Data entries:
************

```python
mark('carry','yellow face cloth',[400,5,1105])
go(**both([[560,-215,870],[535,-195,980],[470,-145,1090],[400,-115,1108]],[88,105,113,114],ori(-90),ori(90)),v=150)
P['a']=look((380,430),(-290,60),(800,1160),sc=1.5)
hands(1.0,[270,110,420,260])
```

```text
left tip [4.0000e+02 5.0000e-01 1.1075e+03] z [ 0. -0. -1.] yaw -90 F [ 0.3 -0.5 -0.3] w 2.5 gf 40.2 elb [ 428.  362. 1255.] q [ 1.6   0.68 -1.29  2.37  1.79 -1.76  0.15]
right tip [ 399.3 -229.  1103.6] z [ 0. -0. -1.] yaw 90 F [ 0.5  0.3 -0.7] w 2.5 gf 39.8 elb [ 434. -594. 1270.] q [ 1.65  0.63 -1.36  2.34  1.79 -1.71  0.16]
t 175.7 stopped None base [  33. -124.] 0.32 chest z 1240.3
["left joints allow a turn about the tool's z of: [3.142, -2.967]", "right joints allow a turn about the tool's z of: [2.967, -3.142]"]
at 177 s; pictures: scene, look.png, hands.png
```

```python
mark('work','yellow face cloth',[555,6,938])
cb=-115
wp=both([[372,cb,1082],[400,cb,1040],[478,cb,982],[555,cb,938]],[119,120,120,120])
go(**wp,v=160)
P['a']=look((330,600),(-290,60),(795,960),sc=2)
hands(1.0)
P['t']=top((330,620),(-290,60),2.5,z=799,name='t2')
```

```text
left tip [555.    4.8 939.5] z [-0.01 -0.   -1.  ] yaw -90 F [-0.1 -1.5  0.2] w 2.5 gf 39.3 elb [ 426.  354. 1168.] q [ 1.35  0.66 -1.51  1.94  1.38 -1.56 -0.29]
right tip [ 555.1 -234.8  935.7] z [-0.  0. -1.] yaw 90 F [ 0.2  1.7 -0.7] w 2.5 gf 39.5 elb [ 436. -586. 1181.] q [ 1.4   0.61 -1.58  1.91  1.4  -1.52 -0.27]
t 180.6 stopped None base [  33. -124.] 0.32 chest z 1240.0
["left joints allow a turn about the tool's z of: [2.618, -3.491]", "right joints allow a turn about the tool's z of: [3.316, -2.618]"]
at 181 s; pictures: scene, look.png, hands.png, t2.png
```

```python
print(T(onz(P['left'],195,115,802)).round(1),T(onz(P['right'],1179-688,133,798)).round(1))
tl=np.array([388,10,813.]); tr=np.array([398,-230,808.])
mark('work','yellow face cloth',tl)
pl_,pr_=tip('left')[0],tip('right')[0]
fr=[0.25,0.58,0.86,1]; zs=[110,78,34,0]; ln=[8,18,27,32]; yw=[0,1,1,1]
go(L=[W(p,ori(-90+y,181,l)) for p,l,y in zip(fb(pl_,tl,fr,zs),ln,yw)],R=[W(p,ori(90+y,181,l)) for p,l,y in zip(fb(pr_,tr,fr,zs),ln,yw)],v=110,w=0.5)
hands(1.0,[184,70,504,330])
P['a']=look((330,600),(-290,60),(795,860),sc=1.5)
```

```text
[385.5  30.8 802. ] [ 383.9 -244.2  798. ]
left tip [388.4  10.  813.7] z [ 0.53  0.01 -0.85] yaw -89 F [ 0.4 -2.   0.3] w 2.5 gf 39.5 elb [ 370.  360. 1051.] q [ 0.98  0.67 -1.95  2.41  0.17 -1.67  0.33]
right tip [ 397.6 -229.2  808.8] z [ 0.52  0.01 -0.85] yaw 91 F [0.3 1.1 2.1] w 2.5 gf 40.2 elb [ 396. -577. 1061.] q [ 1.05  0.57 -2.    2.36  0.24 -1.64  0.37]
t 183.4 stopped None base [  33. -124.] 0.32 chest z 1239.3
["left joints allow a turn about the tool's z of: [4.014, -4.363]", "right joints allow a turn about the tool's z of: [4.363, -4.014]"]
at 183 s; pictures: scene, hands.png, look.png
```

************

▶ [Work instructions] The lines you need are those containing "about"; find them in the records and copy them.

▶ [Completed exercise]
["left joints allow a turn about the tool's z of: [3.142, -2.967]", "right joints allow a turn about the tool's z of: [2.967, -3.142]"]
["left joints allow a turn about the tool's z of: [2.618, -3.491]", "right joints allow a turn about the tool's z of: [3.316, -2.618]"]
["left joints allow a turn about the tool's z of: [4.014, -4.363]", "right joints allow a turn about the tool's z of: [4.363, -4.014]"]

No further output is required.